Первой книгой Солженицына, которую я прочитал, был роман «Красное колесо».
Это очень необычно — знакомиться с автором, его мыслями и идеями, начиная с конца, а не с начала. Возможно, если бы я начинал, как и все, с «Ивана Денисовича», я бы так и не дошел до его самой важной книги, которая стала одним из главных трудов всей его невероятной жизни.
Простым советским парнем Солженицын ушел на войну. Воевал в артиллерии и тайно вел дневник с запретными мыслями о Сталине и стране. За этот дневник и подозрительные письма уже под конец войны его арестовывают и отправляют на Лубянку, а дальше срок — восемь лет лагерей и пожизненная ссылка.
Истощенного, переболевшего и победившего в лагере рак, его выпустили 1956-м, при Хрущеве. Все эти годы он продолжал что-то писать для себя, без всякой надежды, что эти вещи когда-то увидят люди. Только выйдя на свободу в первые годы оттепели, он смог напечатать свой рассказ «Один день Ивана Денисовича» как реальные воспоминания о жизни в лагерях.
Его публикуют в «Новом мире», и через год Солженицына уже принимают в Союз писателей СССР. Но советская писательская слава, как и оттепель, длились недолго, и уже при Брежневе он уходит, по сути, в подполье и тайно пишет свой главный роман советского времени — «Архипелаг ГУЛАГ».
За этот роман в 1974-м, когда Солженицыну было уже 56 лет, его высылают из СССР, и он уезжает в Америку. Но там он не превращается, как многие уехавшие диссиденты, в оголтелого антисоветчика, а поселяется затворником в далеком лесном штате Вермонт. Уединяется, чтобы написать главную книгу своей жизни… о февральской революции 1917 года.

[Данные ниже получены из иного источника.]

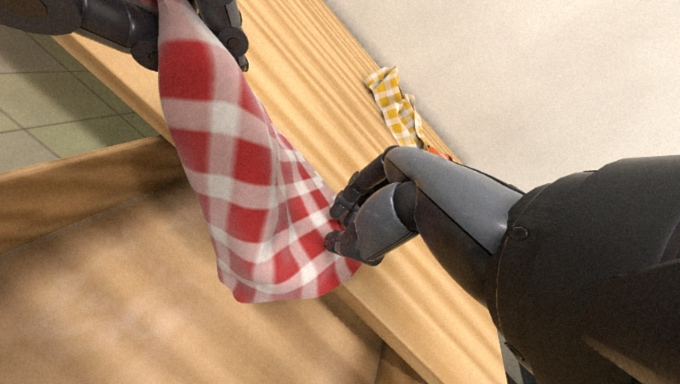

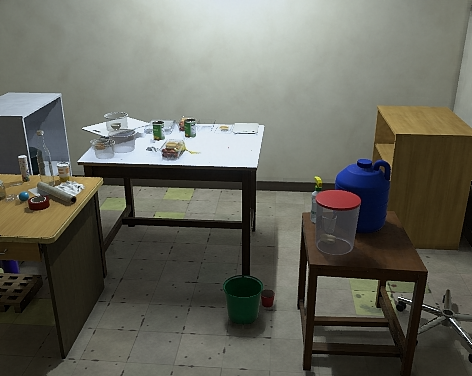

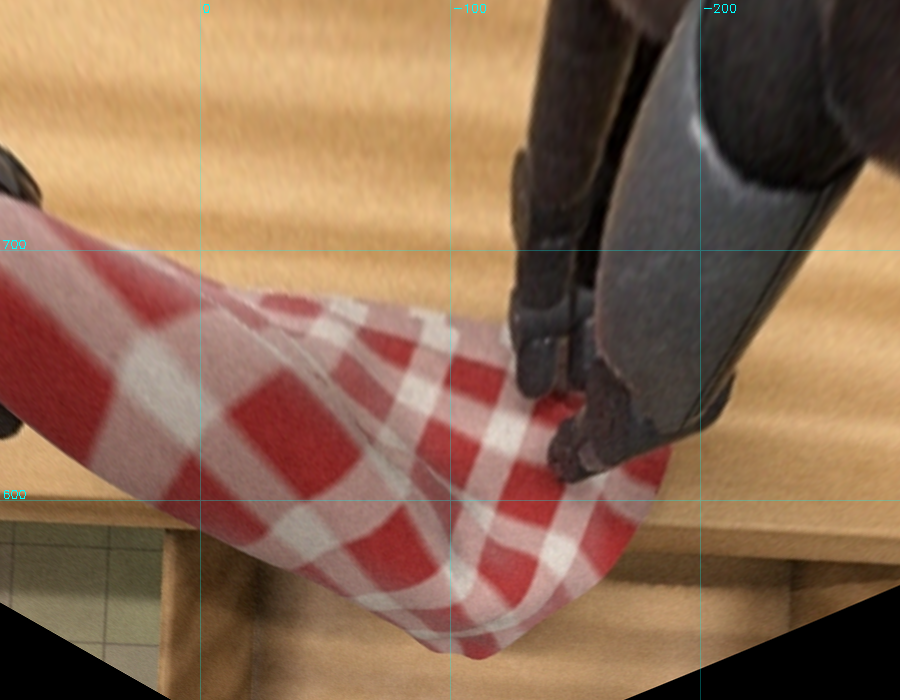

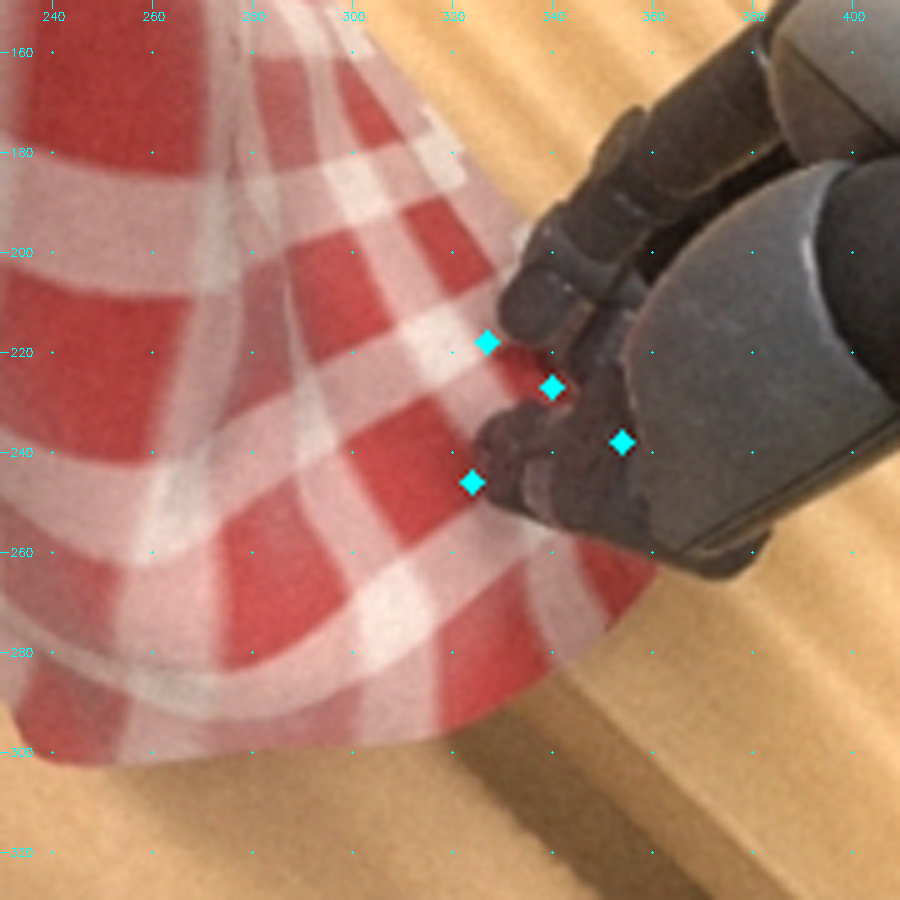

Если, живя в СССР, он выискивал по крупицам свидетельства о сталинских репрессиях и лагерях для «Архипелага», то теперь, в Вермонте, он начинает собирать материалы о февральской революции для «Красного колеса». Обратившись к историкам и потомкам эмигрантов в Америке и Европе, он подбирает огромное количество книг, документов, писем и телефонограмм тех лет, чтобы написать этот документальный роман-эпопею.
Биографию Александра Исаевича уже свободно печатали перестроечные газеты и журналы, но самих его работ и книг никто толком не читал, их просто еще не успели издать. Я начал читать Солженицына сразу с «Красного колеса».
Роман мгновенно поразил меня своей основной мыслью: Октябрьская Революция — совсем не главное событие XX века, как нас учили, начиная со школы, а проходной эпизод, мелкий переворот. Она — лишь трагическое следствие другой, основной русской катастрофы — февральской. Именно в феврале, с отречения царя и с началом работы Временного правительства, и начнет раскручиваться тот маховик трагедий и катастроф, который и приведет к Октябрю.
А далее огромное «красное колесо» покатится по вчерашней великой России, чтобы перемолоть всех: царедворцев, крестьян и рабочих, кадетов, социал-демократов, монархистов и эсеров. И потом окончательно кровавым сталинским катком уравнять уже всех.
Это понимание «демократической» февральской революции как основного узла русской трагедии стало открытием и откровением. Оно сразу многое объясняло.
Но тут же стало заметно, что книгу почему-то не замечает «демократическая» пресса. Куски и узлы романа печатали тогда одновременно в различных журналах и изданиях, но никаких детальных рецензий или научных обсуждений не проходило. Казалось бы, роман вышел очень вовремя. У нас как раз в это время разворачивалась своя «демократическая» революция, запущенная Горбачёвым. Куда она приведет? На какие исторические аналоги и параллели нужно опереться, чтобы не повторять ошибок? Уже тогда было очевидно, что уроки того февраля для нас очень важны. Но ни те, кто был у власти, ни те, кто к ней рвался, на эти уроки уже не обращали внимание.
Я читал роман с упоением. Это был одновременно и детектив, и «стенограмма» заседаний Государственной Думы. Отчеты царского правительства, декреты Временного правительства и новоявленного Совета народных депутатов перемешивались с точной географией мятежа, вплоть до улиц и закоулков столицы империи.
Куда бежали, в кого стреляли взбунтовавшиеся солдаты запасных батальонов в ту роковую февральскую ночь в Петрограде? Там сконцентрировался в тот момент сгусток нервов русской истории, чтобы запустить это неотвратимое… «красное колесо».